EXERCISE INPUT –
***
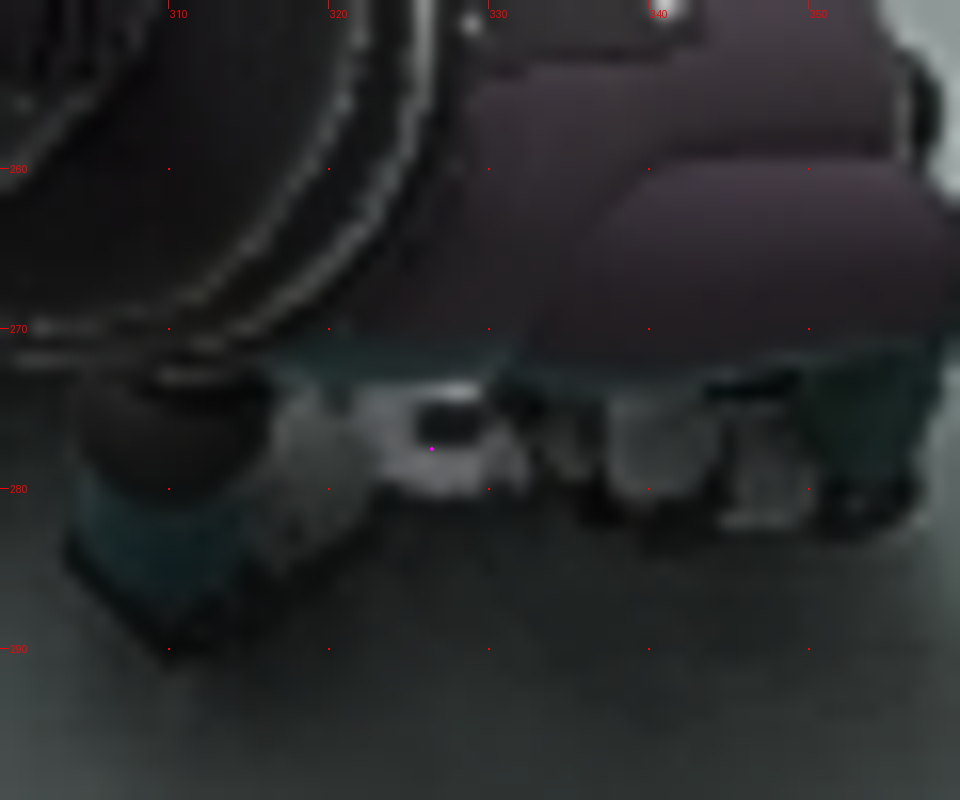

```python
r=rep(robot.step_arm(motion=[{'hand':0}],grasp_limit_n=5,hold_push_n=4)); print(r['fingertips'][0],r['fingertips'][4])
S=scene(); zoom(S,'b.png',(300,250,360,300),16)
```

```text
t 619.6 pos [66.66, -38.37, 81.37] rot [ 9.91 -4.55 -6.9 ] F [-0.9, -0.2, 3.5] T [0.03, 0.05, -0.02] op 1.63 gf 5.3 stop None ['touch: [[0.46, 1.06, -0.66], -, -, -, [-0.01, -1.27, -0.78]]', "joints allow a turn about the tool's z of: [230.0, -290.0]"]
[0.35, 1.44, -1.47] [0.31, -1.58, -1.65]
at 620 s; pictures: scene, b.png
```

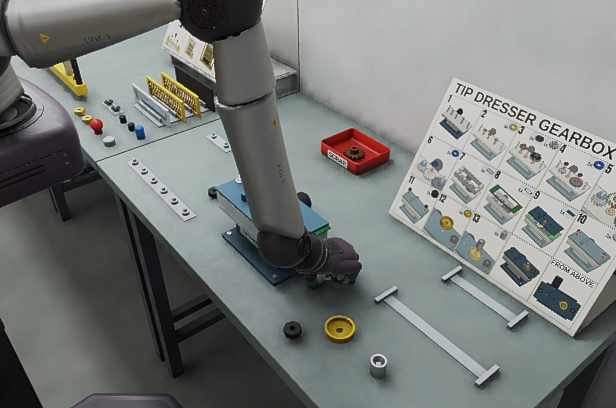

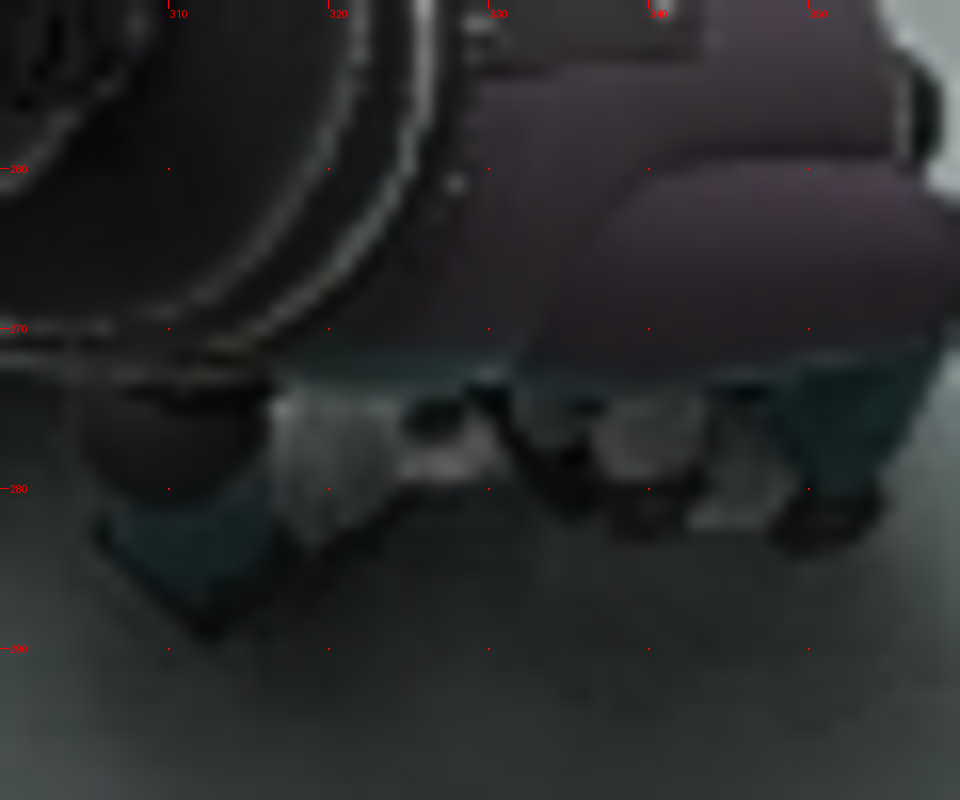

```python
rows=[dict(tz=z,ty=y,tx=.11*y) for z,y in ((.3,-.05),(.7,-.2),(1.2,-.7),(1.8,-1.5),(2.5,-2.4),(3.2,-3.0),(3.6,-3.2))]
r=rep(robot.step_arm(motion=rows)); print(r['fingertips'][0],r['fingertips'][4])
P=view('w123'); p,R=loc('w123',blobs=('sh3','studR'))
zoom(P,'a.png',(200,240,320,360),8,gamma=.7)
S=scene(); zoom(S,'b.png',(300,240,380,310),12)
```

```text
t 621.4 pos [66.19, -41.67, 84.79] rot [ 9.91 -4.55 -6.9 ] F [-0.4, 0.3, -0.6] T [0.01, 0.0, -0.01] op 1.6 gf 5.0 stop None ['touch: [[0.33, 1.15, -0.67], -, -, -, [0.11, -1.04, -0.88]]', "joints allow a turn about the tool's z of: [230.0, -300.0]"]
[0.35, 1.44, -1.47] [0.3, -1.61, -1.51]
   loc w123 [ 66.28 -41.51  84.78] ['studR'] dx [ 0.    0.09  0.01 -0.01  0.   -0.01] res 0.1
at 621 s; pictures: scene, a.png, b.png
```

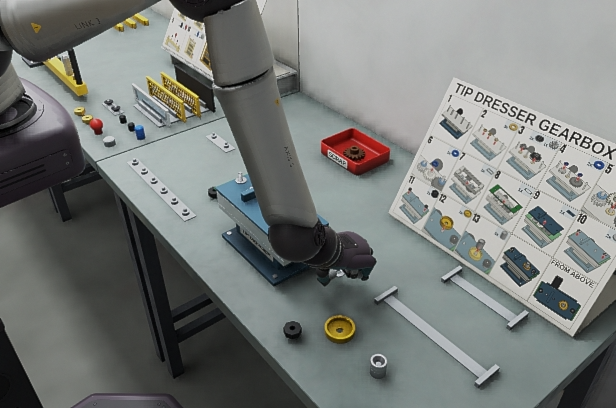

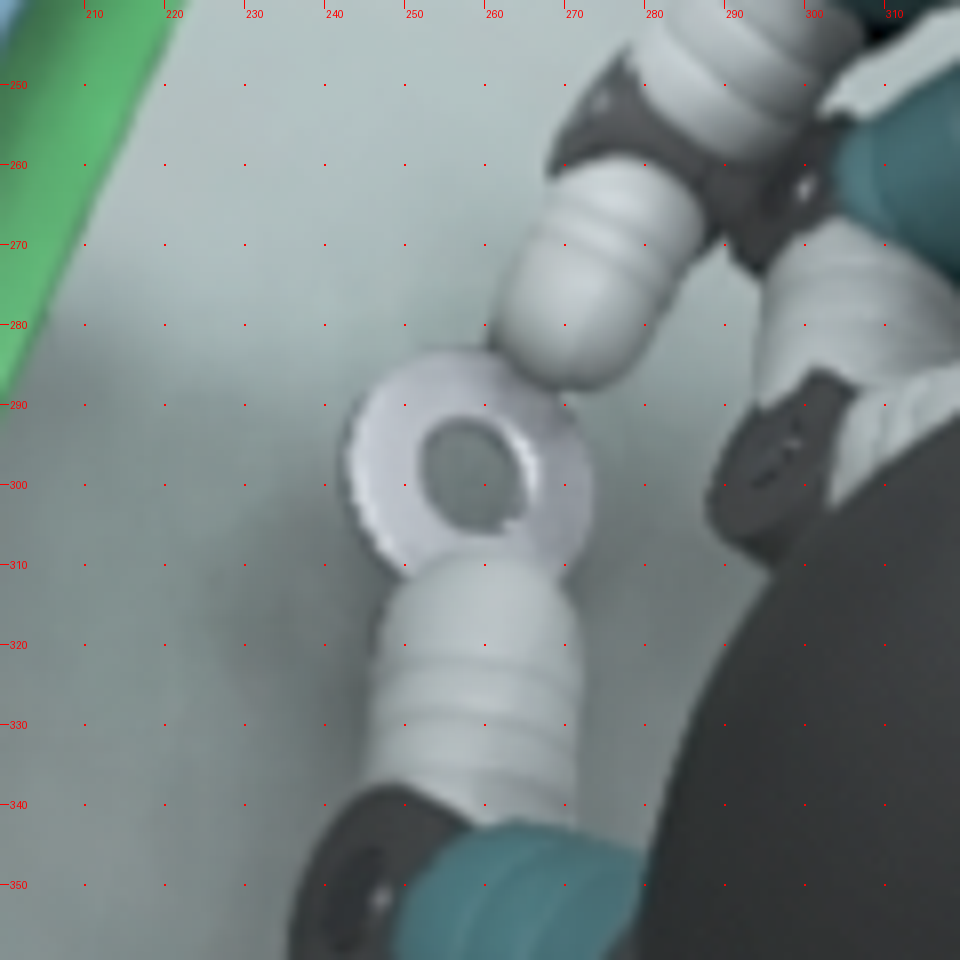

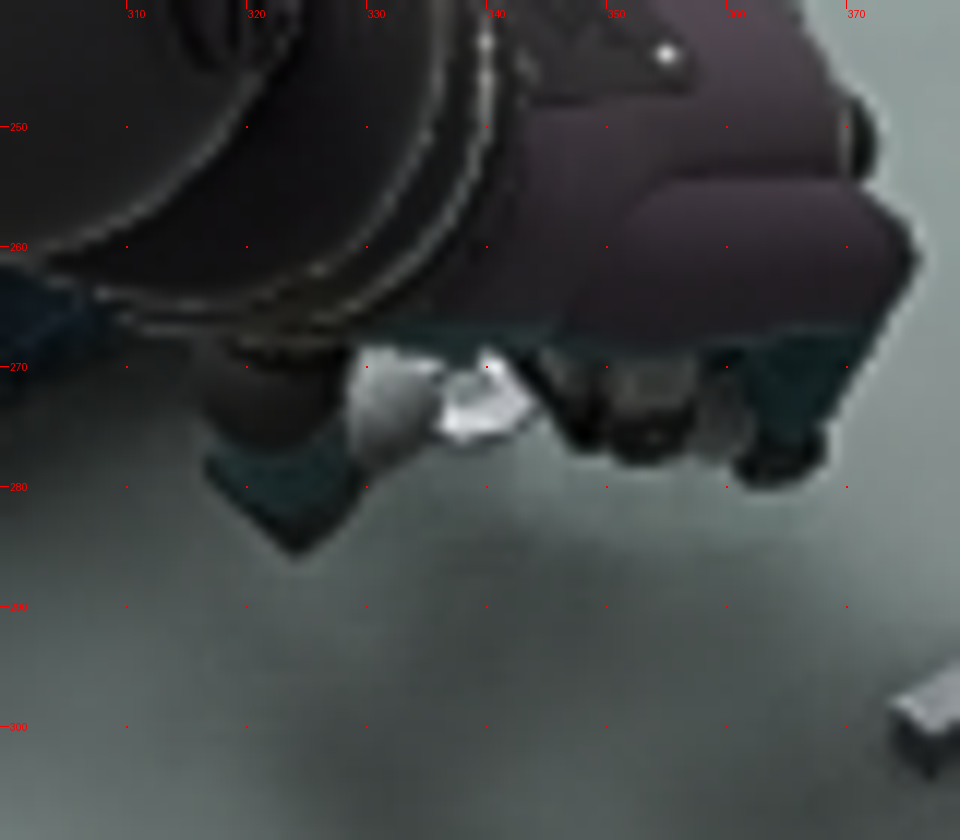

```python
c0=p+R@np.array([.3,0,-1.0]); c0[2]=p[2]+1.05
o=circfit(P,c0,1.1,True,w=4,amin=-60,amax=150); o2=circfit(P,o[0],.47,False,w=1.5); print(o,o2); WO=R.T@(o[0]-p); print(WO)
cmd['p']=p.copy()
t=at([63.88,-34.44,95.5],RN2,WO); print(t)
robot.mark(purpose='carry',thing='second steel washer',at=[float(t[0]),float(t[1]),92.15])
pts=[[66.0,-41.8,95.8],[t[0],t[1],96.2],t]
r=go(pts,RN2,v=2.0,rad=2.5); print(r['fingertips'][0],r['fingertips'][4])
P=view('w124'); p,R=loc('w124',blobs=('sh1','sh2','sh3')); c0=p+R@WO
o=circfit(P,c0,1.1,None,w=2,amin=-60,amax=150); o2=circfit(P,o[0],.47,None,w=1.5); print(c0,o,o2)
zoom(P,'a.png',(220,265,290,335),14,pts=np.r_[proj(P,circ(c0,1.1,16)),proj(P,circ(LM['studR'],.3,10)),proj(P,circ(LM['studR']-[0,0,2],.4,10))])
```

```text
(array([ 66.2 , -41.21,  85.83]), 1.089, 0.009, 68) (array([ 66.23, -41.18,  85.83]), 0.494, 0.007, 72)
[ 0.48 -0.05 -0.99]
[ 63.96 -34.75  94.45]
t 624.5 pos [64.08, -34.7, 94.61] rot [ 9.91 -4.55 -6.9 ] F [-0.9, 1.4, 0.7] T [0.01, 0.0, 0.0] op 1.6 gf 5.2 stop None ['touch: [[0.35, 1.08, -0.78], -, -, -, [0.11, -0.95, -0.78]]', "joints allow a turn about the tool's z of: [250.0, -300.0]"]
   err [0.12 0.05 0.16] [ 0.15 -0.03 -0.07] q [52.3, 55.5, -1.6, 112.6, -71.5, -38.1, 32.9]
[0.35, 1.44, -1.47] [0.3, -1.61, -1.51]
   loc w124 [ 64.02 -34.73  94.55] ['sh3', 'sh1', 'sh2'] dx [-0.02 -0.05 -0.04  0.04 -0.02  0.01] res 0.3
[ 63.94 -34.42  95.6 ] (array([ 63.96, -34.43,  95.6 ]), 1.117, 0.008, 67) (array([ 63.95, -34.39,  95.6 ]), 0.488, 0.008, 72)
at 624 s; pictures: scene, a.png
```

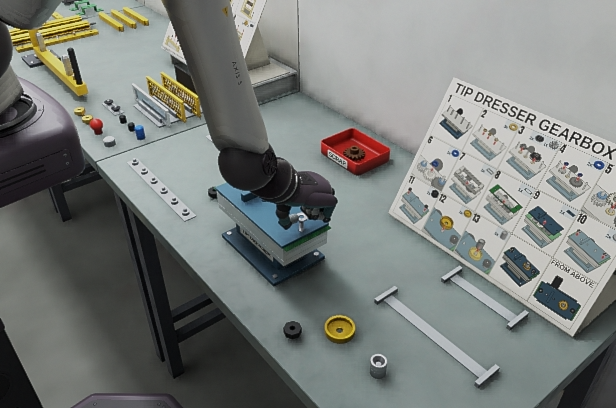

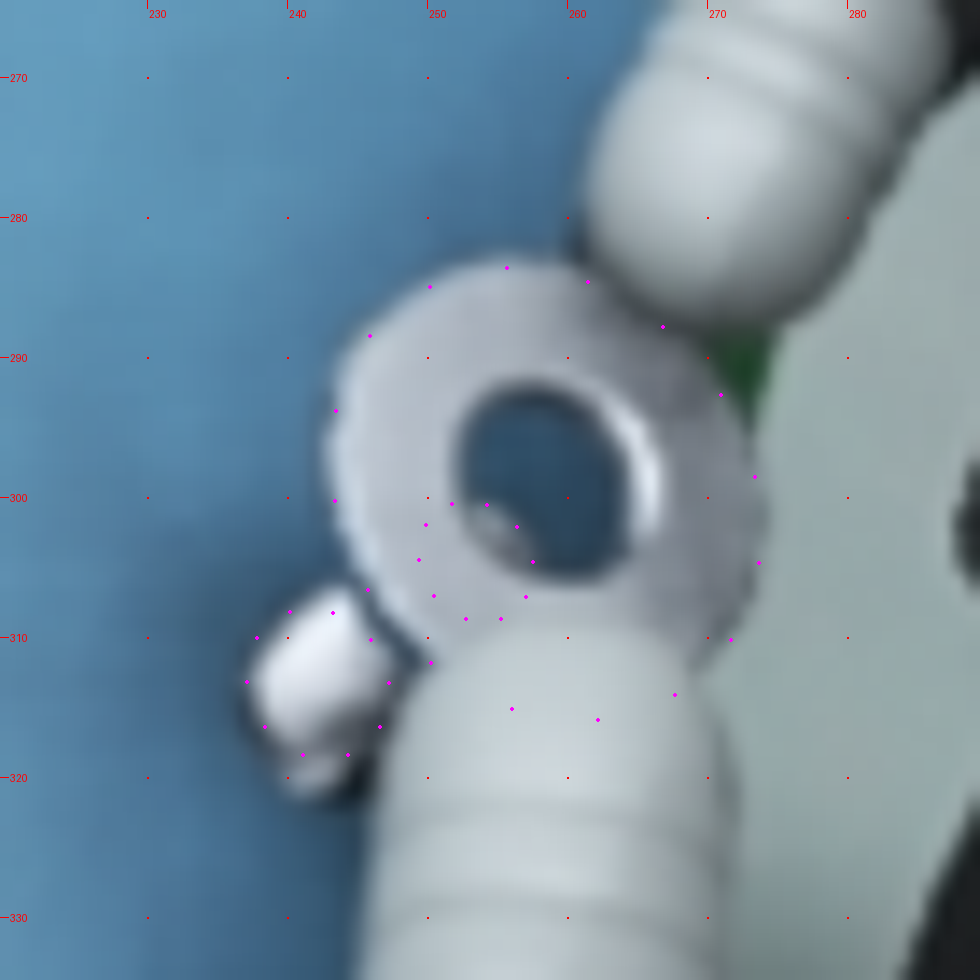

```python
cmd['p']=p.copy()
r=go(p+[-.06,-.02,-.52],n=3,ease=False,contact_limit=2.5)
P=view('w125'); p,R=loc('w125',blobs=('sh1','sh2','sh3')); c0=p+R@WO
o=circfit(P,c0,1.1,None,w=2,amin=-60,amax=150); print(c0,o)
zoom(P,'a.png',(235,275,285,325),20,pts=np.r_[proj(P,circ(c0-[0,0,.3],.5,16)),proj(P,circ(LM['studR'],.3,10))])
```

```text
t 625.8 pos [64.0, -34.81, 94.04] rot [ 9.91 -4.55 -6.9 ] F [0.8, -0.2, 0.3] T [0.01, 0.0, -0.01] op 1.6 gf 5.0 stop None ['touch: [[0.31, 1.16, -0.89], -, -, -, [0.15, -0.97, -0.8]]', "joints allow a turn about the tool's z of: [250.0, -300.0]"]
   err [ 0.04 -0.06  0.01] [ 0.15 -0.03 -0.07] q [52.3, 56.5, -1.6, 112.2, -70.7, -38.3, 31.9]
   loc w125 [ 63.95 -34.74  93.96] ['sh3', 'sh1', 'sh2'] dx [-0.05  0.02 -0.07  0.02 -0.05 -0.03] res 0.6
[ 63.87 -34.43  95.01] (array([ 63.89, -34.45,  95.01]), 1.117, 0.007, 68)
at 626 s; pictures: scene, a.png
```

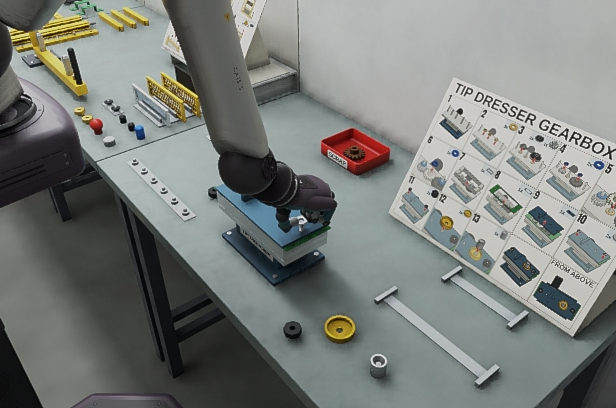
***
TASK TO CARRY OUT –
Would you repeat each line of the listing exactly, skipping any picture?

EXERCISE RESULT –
```python
r=rep(robot.step_arm(motion=[{'hand':0}],grasp_limit_n=5,hold_push_n=4)); print(r['fingertips'][0],r['fingertips'][4])
S=scene(); zoom(S,'b.png',(300,250,360,300),16)
```

```text
t 619.6 pos [66.66, -38.37, 81.37] rot [ 9.91 -4.55 -6.9 ] F [-0.9, -0.2, 3.5] T [0.03, 0.05, -0.02] op 1.63 gf 5.3 stop None ['touch: [[0.46, 1.06, -0.66], -, -, -, [-0.01, -1.27, -0.78]]', "joints allow a turn about the tool's z of: [230.0, -290.0]"]
[0.35, 1.44, -1.47] [0.31, -1.58, -1.65]
at 620 s; pictures: scene, b.png
```



```python
rows=[dict(tz=z,ty=y,tx=.11*y) for z,y in ((.3,-.05),(.7,-.2),(1.2,-.7),(1.8,-1.5),(2.5,-2.4),(3.2,-3.0),(3.6,-3.2))]
r=rep(robot.step_arm(motion=rows)); print(r['fingertips'][0],r['fingertips'][4])
P=view('w123'); p,R=loc('w123',blobs=('sh3','studR'))
zoom(P,'a.png',(200,240,320,360),8,gamma=.7)
S=scene(); zoom(S,'b.png',(300,240,380,310),12)
```

```text
t 621.4 pos [66.19, -41.67, 84.79] rot [ 9.91 -4.55 -6.9 ] F [-0.4, 0.3, -0.6] T [0.01, 0.0, -0.01] op 1.6 gf 5.0 stop None ['touch: [[0.33, 1.15, -0.67], -, -, -, [0.11, -1.04, -0.88]]', "joints allow a turn about the tool's z of: [230.0, -300.0]"]
[0.35, 1.44, -1.47] [0.3, -1.61, -1.51]
   loc w123 [ 66.28 -41.51  84.78] ['studR'] dx [ 0.    0.09  0.01 -0.01  0.   -0.01] res 0.1
at 621 s; pictures: scene, a.png, b.png
```




```python
c0=p+R@np.array([.3,0,-1.0]); c0[2]=p[2]+1.05
o=circfit(P,c0,1.1,True,w=4,amin=-60,amax=150); o2=circfit(P,o[0],.47,False,w=1.5); print(o,o2); WO=R.T@(o[0]-p); print(WO)
cmd['p']=p.copy()
t=at([63.88,-34.44,95.5],RN2,WO); print(t)
robot.mark(purpose='carry',thing='second steel washer',at=[float(t[0]),float(t[1]),92.15])
pts=[[66.0,-41.8,95.8],[t[0],t[1],96.2],t]
r=go(pts,RN2,v=2.0,rad=2.5); print(r['fingertips'][0],r['fingertips'][4])
P=view('w124'); p,R=loc('w124',blobs=('sh1','sh2','sh3')); c0=p+R@WO
o=circfit(P,c0,1.1,None,w=2,amin=-60,amax=150); o2=circfit(P,o[0],.47,None,w=1.5); print(c0,o,o2)
zoom(P,'a.png',(220,265,290,335),14,pts=np.r_[proj(P,circ(c0,1.1,16)),proj(P,circ(LM['studR'],.3,10)),proj(P,circ(LM['studR']-[0,0,2],.4,10))])
```

```text
(array([ 66.2 , -41.21,  85.83]), 1.089, 0.009, 68) (array([ 66.23, -41.18,  85.83]), 0.494, 0.007, 72)
[ 0.48 -0.05 -0.99]
[ 63.96 -34.75  94.45]
t 624.5 pos [64.08, -34.7, 94.61] rot [ 9.91 -4.55 -6.9 ] F [-0.9, 1.4, 0.7] T [0.01, 0.0, 0.0] op 1.6 gf 5.2 stop None ['touch: [[0.35, 1.08, -0.78], -, -, -, [0.11, -0.95, -0.78]]', "joints allow a turn about the tool's z of: [250.0, -300.0]"]
   err [0.12 0.05 0.16] [ 0.15 -0.03 -0.07] q [52.3, 55.5, -1.6, 112.6, -71.5, -38.1, 32.9]
[0.35, 1.44, -1.47] [0.3, -1.61, -1.51]
   loc w124 [ 64.02 -34.73  94.55] ['sh3', 'sh1', 'sh2'] dx [-0.02 -0.05 -0.04  0.04 -0.02  0.01] res 0.3
[ 63.94 -34.42  95.6 ] (array([ 63.96, -34.43,  95.6 ]), 1.117, 0.008, 67) (array([ 63.95, -34.39,  95.6 ]), 0.488, 0.008, 72)
at 624 s; pictures: scene, a.png
```



```python
cmd['p']=p.copy()
r=go(p+[-.06,-.02,-.52],n=3,ease=False,contact_limit=2.5)
P=view('w125'); p,R=loc('w125',blobs=('sh1','sh2','sh3')); c0=p+R@WO
o=circfit(P,c0,1.1,None,w=2,amin=-60,amax=150); print(c0,o)
zoom(P,'a.png',(235,275,285,325),20,pts=np.r_[proj(P,circ(c0-[0,0,.3],.5,16)),proj(P,circ(LM['studR'],.3,10))])
```

```text
t 625.8 pos [64.0, -34.81, 94.04] rot [ 9.91 -4.55 -6.9 ] F [0.8, -0.2, 0.3] T [0.01, 0.0, -0.01] op 1.6 gf 5.0 stop None ['touch: [[0.31, 1.16, -0.89], -, -, -, [0.15, -0.97, -0.8]]', "joints allow a turn about the tool's z of: [250.0, -300.0]"]
   err [ 0.04 -0.06  0.01] [ 0.15 -0.03 -0.07] q [52.3, 56.5, -1.6, 112.2, -70.7, -38.3, 31.9]
   loc w125 [ 63.95 -34.74  93.96] ['sh3', 'sh1', 'sh2'] dx [-0.05  0.02 -0.07  0.02 -0.05 -0.03] res 0.6
[ 63.87 -34.43  95.01] (array([ 63.89, -34.45,  95.01]), 1.117, 0.007, 68)
at 626 s; pictures: scene, a.png
```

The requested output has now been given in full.